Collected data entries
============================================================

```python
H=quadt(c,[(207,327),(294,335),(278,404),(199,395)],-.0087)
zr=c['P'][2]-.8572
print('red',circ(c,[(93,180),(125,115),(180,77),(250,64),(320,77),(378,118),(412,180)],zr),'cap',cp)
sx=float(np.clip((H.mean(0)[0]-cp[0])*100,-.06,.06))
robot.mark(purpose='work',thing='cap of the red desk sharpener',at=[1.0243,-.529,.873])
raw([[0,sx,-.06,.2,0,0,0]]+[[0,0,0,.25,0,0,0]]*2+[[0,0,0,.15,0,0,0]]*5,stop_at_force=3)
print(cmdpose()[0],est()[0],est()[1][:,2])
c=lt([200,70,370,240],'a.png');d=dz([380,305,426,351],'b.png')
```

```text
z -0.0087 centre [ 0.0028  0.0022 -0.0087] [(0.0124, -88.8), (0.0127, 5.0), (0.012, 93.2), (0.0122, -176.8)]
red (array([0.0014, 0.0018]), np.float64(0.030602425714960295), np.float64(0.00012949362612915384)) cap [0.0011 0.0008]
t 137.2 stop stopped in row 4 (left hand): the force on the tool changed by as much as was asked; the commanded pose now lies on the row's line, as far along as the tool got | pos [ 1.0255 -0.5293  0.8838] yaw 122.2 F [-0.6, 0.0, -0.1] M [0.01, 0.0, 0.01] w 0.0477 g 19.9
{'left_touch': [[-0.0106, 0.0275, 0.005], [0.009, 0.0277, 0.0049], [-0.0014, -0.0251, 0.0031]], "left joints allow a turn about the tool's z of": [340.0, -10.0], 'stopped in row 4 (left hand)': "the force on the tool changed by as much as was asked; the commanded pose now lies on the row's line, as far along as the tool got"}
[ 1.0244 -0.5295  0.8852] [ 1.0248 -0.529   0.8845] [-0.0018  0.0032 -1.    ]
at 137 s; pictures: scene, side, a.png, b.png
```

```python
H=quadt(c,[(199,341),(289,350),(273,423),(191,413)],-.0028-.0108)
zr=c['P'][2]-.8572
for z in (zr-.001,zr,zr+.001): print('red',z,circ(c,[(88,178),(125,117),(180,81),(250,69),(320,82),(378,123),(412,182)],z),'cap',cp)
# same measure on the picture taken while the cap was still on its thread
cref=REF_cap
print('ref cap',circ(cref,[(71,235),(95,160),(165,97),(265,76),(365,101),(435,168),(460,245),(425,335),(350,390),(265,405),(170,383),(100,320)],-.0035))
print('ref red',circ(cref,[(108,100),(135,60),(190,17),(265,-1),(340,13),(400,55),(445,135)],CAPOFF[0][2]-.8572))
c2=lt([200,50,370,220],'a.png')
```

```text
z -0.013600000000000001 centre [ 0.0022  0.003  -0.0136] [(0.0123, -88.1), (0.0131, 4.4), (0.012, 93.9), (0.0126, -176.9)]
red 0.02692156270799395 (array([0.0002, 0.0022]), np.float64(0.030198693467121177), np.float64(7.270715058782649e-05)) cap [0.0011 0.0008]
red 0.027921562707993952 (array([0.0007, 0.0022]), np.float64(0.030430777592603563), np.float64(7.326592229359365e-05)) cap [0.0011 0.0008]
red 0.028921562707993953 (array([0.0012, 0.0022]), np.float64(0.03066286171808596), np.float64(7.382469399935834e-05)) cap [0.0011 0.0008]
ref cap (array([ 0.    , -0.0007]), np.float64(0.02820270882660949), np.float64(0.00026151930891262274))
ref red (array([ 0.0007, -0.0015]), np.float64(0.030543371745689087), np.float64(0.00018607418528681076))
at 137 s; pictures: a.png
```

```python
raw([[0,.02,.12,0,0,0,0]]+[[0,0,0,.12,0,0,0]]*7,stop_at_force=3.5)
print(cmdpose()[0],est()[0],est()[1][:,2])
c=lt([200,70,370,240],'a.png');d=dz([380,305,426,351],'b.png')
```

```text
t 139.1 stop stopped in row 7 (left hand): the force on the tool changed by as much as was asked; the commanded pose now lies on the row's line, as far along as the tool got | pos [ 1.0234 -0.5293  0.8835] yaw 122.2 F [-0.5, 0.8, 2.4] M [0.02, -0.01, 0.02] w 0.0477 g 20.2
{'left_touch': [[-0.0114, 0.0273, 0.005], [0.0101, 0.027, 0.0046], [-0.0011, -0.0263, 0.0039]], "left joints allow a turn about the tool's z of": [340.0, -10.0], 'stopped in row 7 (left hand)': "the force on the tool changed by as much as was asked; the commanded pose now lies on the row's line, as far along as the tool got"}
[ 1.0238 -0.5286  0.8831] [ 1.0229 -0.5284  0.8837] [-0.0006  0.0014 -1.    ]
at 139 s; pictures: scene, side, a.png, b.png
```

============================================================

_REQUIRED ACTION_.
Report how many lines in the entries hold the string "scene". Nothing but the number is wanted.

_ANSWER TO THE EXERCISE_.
2